The Finance Minister-designate Asad Umer, in his first press conference with the economic beat reporters stated that the PTI government intends to separate economic decisions from political considerations. This is an extremely bold statement and while it would no doubt present considerable challenge to Pakistan Tehreek-e-Insaf's (PTI's) popularity yet, given the honeymoon period that any newly-elected government enjoys, it maybe more than made up as the country nears the next elections in five-year's time as macroeconomic indicators stabilize.
In the country's recent history, political considerations have almost always been upheld at the cost of economic considerations. Musharraf's handpicked government refused to pass on the rise in the international price of oil in 2007 arguing that such a decision would lose them the 2008 elections. The party lost in any event but left the budget deficit at an unsustainable high of over 8 percent of Gross Domestic Product (GDP). The Zardari-led PPP government was compelled to go on an International Monetary Fund programme a few months after it took over power but again, for political considerations, failed to implement key sectoral reforms it had agreed to under the programme particularly with respect to the power and tax sectors leading to the Fund suspending the last two tranche releases. While these two administrations hired technocrats to run the finance ministry with the objective of accessing expertise where none existed within the party echelons, yet the technocrats exhibited no backbone to challenge the party leadership's political decisions and once they left the portfolio, they laid the blame on the political leadership.
While in contrast, Ishaq Dar followed by Miftah Ismail did have the party backing to take challenging economic decisions yet they displayed little understanding and/or concern with where they were pushing the economy with their heavy reliance on borrowing from ever more expensive sources that accounts for the current appalling state of the economy.
The problems besetting the economy today range from an unsustainably high current account deficit of 18 billion dollars, a historical high, to a budget deficit of more than 8 percent of GDP (though data for July-June 2017-18 fiscal year has yet to be officially released), to eroding foreign exchange reserves which are at present less than two months of imports, to a rupee value that has not yet achieved stability (though after PTI's electoral win, the rupee-dollar parity has improved with some economists claiming that this may partly be attributed to an 'engineered' improvement by the powerful currency exchange players with the objective of gaining the new government's goodwill), to a highly unrealistic budget document presented by the Abbasi-led administration on 26 April 2018 which remains applicable with respect to allocations as well as revenue generation.

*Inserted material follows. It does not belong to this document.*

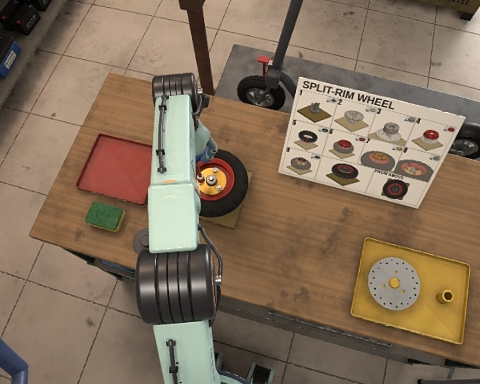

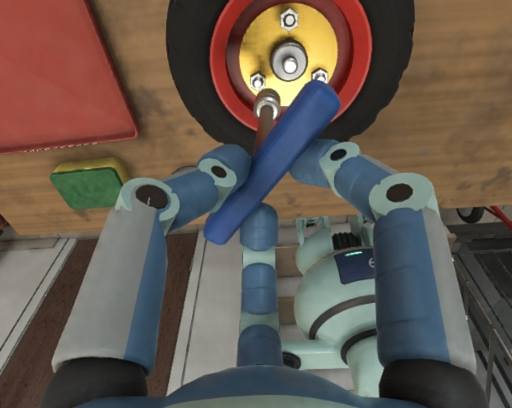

At the same time, the key private sector stakeholders in the economy have been persistently complaining about flawed economic policies of the PML-N government with respect to pricing of utility tariffs, a key input cost for the manufacturing sector, that are well above the regional average to the rising sales and income tax refunds that account for liquidity issues facing exporters who have had to rely on borrowing to meet their needs which has anted up their costs further leading to a climate that is not conducive to economic activity.

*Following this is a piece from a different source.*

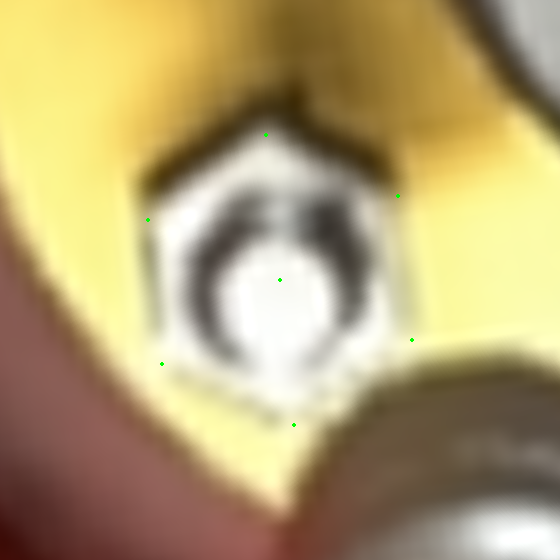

In this scenario, the decision by the administration-in-waiting to engage in fire fighting that would have a significant political cost is a good one and is fully supported by this newspaper. Sacrifices are in order not only by all the major stakeholders, defined as the recipients of major annual budgetary allocations, including defence and the civilian government, but also by delaying the implementation of PTI's 100-day programme which envisaged expenditure on certain key sectors that promised large outlays in the social sector.